ユアは軋みながら開いていく門の扉を見下ろしながら、スピード上げて駆け抜けると、屋根から思いっきり飛び跳ねて、見張り台へ移った。


その着地音に驚いた兵士が慌てて弓を構えながら振り向くと、驚いた顔で言った。


「なぜあなたがここにいるのですか。」


ユアは焦っている兵士の腕に、先ほどまで自身に刺さっていた矢を思いっきり投げつけた。兵士がうめき声を上げながら、手にしていた弓を放した隙に、彼に迫ると眠り薬を浴びせた。兵士は大きな音を立てながら倒れていった。気づけば、もう小瓶の中身は空になっていた。


「何かが倒れる音がしたぞ。大丈夫か。」


 こちらの騒がしい音に気付いたのか、向かいの見張りの塔にいる兵士が声を上げた。ユアは兵士の側に散らかっていた弓と矢を拾い上げると、そっと向かいの塔を覗いた。

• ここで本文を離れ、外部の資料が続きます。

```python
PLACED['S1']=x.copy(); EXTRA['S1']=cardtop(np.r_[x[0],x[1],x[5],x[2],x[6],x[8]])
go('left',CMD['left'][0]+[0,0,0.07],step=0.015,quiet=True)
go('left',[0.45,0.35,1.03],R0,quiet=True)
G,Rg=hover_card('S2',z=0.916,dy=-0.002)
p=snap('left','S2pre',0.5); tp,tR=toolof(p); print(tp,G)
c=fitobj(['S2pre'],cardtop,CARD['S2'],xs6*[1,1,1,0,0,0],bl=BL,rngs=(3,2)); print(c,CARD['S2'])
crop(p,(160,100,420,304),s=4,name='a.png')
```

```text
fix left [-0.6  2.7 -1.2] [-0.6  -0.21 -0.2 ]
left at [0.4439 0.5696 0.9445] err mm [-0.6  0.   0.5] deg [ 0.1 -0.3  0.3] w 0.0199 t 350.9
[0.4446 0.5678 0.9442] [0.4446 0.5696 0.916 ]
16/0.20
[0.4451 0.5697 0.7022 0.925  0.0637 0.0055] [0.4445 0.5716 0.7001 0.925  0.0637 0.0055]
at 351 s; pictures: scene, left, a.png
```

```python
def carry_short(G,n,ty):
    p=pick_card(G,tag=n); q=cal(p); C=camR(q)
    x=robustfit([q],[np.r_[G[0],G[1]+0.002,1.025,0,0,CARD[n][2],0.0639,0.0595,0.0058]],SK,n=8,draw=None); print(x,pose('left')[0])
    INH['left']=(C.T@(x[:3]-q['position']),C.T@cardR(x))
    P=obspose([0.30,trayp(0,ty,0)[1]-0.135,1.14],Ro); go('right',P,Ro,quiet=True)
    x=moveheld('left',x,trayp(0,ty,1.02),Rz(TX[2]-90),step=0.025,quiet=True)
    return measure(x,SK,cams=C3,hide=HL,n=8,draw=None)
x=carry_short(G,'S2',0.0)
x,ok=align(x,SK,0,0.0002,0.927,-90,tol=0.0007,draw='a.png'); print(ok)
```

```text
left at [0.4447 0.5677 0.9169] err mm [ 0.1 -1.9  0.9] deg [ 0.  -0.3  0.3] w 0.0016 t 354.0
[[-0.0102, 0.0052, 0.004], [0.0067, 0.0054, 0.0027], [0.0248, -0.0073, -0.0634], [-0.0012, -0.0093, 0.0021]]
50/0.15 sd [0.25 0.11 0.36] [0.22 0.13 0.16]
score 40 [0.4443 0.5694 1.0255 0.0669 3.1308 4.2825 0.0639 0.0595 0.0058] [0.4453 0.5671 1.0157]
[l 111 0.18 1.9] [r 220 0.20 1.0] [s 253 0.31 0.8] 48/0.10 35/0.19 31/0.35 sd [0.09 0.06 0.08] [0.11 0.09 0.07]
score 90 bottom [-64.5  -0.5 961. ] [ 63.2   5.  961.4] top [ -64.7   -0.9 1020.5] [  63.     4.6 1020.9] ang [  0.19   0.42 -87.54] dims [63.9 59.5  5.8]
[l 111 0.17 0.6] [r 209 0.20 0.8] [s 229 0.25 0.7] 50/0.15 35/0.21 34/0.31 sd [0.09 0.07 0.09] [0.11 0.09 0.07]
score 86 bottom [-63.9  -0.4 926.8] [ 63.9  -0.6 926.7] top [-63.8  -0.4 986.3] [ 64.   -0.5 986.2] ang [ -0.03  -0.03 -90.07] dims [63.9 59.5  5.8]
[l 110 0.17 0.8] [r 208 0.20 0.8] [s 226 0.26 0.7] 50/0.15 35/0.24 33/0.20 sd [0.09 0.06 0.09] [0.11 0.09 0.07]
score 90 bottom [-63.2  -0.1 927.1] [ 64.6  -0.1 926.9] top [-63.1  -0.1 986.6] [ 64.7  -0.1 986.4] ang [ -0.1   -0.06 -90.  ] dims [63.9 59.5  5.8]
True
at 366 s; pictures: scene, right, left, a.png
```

 こちらの様子を伺う兵士は特にこちらを警戒しておらず、弓を構えている様子もなかったが、あの魔法のことを考えれば、ここで相手を止めるしかなかった。ユアは相手の右腕に狙いを定めて弓を構えると、矢を放った。矢は雨と風に晒されながらもまっすぐ相手の右腕を貫いて、男の叫び声が辺りに響いた。


「おい、上の様子がおかしいぞ。」


下にいる兵士も、見張り塔の兵士の異変に気付き始めたようだったが、馬はもうすぐにそこに迫っていた。


「上の様子を構っている場合じゃない。暴れ馬がこっちへ走ってきているんだぞ。」


一人の兵士がそう叫ぶと、上の様子に気を引かれた兵士と共に門から離れていった。

馬はその様子を理解したのかさらにスピードを上げながら門を抜けていった。ユアは魔法でわずかに体を軽くすると、見張り台から飛び降りて、そのまま馬の背に乗り移った。

 後ろを振り向けば、ゆっくりと門が閉まり始めている。ユアは再び前を向くと、森の中へ走っていった。